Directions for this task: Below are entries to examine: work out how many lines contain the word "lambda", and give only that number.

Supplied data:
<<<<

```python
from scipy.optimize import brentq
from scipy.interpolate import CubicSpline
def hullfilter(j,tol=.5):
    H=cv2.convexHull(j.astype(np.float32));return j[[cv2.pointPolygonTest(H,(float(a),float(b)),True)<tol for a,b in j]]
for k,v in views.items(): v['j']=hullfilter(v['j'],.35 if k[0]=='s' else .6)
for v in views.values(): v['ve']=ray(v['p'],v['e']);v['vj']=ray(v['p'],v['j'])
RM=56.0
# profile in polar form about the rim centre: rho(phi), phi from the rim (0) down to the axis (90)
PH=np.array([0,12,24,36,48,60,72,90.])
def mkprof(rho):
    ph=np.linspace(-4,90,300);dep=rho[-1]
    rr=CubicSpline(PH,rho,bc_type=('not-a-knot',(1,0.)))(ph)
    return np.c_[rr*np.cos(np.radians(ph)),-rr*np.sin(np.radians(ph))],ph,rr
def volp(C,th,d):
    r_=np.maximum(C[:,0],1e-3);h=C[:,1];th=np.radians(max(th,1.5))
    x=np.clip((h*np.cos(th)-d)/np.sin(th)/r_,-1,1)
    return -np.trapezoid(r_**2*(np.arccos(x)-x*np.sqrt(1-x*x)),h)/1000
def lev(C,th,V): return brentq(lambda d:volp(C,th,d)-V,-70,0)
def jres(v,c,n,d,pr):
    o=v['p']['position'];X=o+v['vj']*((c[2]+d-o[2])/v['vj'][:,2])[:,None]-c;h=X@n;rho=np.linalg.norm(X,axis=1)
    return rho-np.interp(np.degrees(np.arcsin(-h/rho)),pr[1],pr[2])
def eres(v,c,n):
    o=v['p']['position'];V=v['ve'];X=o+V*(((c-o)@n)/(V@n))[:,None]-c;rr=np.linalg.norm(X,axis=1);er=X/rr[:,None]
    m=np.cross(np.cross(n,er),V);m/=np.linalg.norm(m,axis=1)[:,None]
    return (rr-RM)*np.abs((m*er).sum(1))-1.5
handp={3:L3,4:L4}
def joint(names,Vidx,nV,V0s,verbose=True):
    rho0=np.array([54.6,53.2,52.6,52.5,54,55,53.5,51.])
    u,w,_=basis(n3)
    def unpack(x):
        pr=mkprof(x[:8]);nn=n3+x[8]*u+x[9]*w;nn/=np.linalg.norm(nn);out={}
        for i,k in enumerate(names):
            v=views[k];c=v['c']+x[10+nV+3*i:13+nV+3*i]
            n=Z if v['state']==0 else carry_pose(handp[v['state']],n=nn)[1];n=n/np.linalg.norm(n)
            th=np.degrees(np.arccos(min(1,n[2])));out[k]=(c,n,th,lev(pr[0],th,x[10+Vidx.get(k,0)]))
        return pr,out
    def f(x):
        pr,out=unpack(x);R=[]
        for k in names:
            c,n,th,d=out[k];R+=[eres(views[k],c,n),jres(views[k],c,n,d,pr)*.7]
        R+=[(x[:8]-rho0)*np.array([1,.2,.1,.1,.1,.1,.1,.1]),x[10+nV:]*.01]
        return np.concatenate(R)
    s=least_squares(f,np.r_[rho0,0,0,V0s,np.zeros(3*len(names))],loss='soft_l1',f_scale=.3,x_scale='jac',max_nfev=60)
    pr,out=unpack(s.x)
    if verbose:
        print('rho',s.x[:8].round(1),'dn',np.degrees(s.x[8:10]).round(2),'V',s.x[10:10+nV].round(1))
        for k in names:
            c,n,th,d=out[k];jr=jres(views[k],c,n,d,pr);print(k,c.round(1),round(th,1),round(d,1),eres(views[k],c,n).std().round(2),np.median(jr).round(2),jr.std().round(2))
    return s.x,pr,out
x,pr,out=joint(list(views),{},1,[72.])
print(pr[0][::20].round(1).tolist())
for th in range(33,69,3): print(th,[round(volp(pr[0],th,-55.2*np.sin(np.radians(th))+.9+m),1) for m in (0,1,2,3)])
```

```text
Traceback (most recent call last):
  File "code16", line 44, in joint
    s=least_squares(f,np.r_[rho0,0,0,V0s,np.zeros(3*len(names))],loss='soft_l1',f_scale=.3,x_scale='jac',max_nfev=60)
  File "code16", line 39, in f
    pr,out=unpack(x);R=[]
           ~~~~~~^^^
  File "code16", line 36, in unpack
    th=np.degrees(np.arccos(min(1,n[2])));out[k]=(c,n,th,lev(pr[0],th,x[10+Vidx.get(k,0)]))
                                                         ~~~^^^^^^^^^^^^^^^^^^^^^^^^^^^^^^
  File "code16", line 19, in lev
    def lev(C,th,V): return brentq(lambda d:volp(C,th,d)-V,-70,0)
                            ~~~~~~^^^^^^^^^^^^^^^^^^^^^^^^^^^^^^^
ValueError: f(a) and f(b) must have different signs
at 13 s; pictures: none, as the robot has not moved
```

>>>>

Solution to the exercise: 2